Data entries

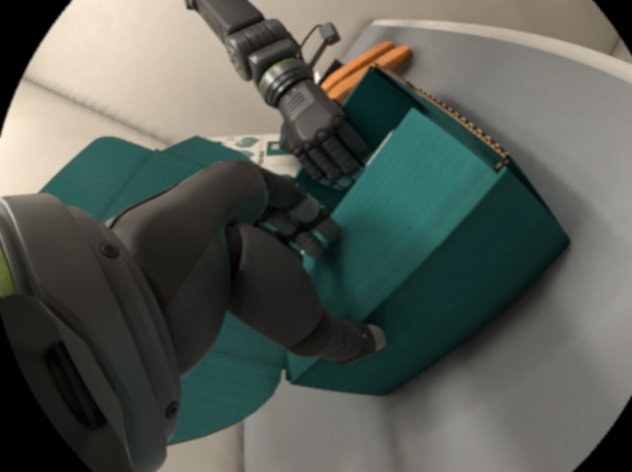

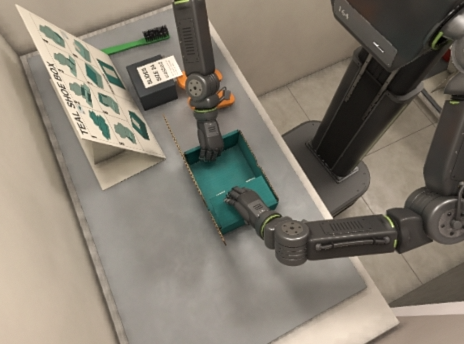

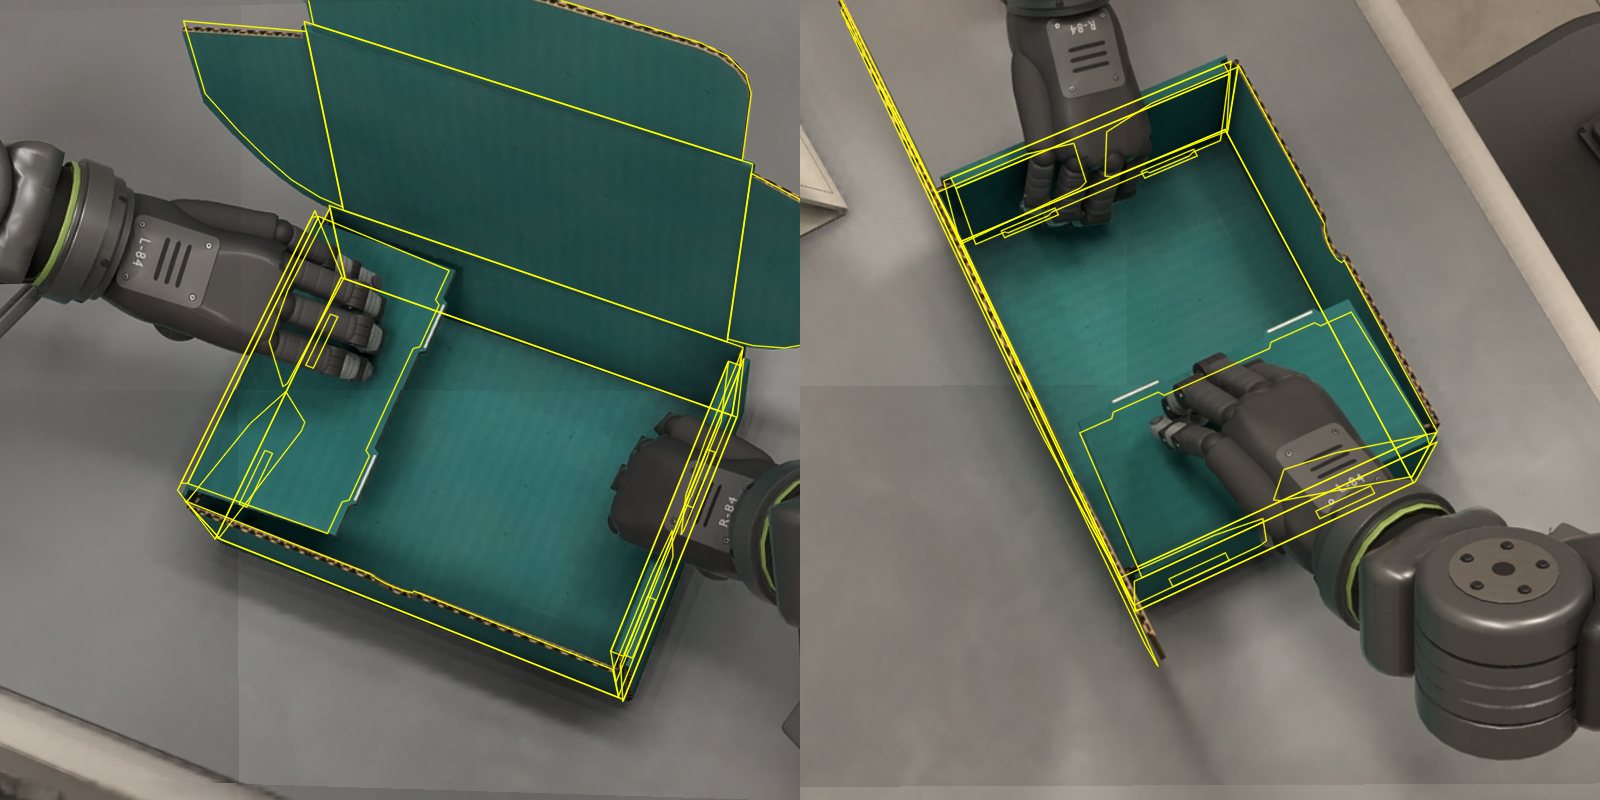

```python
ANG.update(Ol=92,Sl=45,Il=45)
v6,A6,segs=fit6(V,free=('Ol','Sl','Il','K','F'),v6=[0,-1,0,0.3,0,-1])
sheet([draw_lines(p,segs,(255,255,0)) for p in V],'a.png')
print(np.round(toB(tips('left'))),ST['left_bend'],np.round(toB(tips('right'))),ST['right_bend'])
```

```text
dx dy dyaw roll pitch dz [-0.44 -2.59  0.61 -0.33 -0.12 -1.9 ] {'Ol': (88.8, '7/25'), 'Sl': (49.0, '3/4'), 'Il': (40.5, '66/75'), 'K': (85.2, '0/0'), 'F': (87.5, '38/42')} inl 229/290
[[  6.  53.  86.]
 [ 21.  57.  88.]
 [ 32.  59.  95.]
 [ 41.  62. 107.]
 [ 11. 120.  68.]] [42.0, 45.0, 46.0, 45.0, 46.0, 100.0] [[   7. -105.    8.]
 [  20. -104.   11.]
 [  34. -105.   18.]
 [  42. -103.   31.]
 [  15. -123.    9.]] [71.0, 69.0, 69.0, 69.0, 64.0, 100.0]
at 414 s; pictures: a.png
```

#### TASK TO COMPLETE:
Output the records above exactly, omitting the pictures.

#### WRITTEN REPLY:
```python
ANG.update(Ol=92,Sl=45,Il=45)
v6,A6,segs=fit6(V,free=('Ol','Sl','Il','K','F'),v6=[0,-1,0,0.3,0,-1])
sheet([draw_lines(p,segs,(255,255,0)) for p in V],'a.png')
print(np.round(toB(tips('left'))),ST['left_bend'],np.round(toB(tips('right'))),ST['right_bend'])
```

```text
dx dy dyaw roll pitch dz [-0.44 -2.59  0.61 -0.33 -0.12 -1.9 ] {'Ol': (88.8, '7/25'), 'Sl': (49.0, '3/4'), 'Il': (40.5, '66/75'), 'K': (85.2, '0/0'), 'F': (87.5, '38/42')} inl 229/290
[[  6.  53.  86.]
 [ 21.  57.  88.]
 [ 32.  59.  95.]
 [ 41.  62. 107.]
 [ 11. 120.  68.]] [42.0, 45.0, 46.0, 45.0, 46.0, 100.0] [[   7. -105.    8.]
 [  20. -104.   11.]
 [  34. -105.   18.]
 [  42. -103.   31.]
 [  15. -123.    9.]] [71.0, 69.0, 69.0, 69.0, 64.0, 100.0]
at 414 s; pictures: a.png
```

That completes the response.